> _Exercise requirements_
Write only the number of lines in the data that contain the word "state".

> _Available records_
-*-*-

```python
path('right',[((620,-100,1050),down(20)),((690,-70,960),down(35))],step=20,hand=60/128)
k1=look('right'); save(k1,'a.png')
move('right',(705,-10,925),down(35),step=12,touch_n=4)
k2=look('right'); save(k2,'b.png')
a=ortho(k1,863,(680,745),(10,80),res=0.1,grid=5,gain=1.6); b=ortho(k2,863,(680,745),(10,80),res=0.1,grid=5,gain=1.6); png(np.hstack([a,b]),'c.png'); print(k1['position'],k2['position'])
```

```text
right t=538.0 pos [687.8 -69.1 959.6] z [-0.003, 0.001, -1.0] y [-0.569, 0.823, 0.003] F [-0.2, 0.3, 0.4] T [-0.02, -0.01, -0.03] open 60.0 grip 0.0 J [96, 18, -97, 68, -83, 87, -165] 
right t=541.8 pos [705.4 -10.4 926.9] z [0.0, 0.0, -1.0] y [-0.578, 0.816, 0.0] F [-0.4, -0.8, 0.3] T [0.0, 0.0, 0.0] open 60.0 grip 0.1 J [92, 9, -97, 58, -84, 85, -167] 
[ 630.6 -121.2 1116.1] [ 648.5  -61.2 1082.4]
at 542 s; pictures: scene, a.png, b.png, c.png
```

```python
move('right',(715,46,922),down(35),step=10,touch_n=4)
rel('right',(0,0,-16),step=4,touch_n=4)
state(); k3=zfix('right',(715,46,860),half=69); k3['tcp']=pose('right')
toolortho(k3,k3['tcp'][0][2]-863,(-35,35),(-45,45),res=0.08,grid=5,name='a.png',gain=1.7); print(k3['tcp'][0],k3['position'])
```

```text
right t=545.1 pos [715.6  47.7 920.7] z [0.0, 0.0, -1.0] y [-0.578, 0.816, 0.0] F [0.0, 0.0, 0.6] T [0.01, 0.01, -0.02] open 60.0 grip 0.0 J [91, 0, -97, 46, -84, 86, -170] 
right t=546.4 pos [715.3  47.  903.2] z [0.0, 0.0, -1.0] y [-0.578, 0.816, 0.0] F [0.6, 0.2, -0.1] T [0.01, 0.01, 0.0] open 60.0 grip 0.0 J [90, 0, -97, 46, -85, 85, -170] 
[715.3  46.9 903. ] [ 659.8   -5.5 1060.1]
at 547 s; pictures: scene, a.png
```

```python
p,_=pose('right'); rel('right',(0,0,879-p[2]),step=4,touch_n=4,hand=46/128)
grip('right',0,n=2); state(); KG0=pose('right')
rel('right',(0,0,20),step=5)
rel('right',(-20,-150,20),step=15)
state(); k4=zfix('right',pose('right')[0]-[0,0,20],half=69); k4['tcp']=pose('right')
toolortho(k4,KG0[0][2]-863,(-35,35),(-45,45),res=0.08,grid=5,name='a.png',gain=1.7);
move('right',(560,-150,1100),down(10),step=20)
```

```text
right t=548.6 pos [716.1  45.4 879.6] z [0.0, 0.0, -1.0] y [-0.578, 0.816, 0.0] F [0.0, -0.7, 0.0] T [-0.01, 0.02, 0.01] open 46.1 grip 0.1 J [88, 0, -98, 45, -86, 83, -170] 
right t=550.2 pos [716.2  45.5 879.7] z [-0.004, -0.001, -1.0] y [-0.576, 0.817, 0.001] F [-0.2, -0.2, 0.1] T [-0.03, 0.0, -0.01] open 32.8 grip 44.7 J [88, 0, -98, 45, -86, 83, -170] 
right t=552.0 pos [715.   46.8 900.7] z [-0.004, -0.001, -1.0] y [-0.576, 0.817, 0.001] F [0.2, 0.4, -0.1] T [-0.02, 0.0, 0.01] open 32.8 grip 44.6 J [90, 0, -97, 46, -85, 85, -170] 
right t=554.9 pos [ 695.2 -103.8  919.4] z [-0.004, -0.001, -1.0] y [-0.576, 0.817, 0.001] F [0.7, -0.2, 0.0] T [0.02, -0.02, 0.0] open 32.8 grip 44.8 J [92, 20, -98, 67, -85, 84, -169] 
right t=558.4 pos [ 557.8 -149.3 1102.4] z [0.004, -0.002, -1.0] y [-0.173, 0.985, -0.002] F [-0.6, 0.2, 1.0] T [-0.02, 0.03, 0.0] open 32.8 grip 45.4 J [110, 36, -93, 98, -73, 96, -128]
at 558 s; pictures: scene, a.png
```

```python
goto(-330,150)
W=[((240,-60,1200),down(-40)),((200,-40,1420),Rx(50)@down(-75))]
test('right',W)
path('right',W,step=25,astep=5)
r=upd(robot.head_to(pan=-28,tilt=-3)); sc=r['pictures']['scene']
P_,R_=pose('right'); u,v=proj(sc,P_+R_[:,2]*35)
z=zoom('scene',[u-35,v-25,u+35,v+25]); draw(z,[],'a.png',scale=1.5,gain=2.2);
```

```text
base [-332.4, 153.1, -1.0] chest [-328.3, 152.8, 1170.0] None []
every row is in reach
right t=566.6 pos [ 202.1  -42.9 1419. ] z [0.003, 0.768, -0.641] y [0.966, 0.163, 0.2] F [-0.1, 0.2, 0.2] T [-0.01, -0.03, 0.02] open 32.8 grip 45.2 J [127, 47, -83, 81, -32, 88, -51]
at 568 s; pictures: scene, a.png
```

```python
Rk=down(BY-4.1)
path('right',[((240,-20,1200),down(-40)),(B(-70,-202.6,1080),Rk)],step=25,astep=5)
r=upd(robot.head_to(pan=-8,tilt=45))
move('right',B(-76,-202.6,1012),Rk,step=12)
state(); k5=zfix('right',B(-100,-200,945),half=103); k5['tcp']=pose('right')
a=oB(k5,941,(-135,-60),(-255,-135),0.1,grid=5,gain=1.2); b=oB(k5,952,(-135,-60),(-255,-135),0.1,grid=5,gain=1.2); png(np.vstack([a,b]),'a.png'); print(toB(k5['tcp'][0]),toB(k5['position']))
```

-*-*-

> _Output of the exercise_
4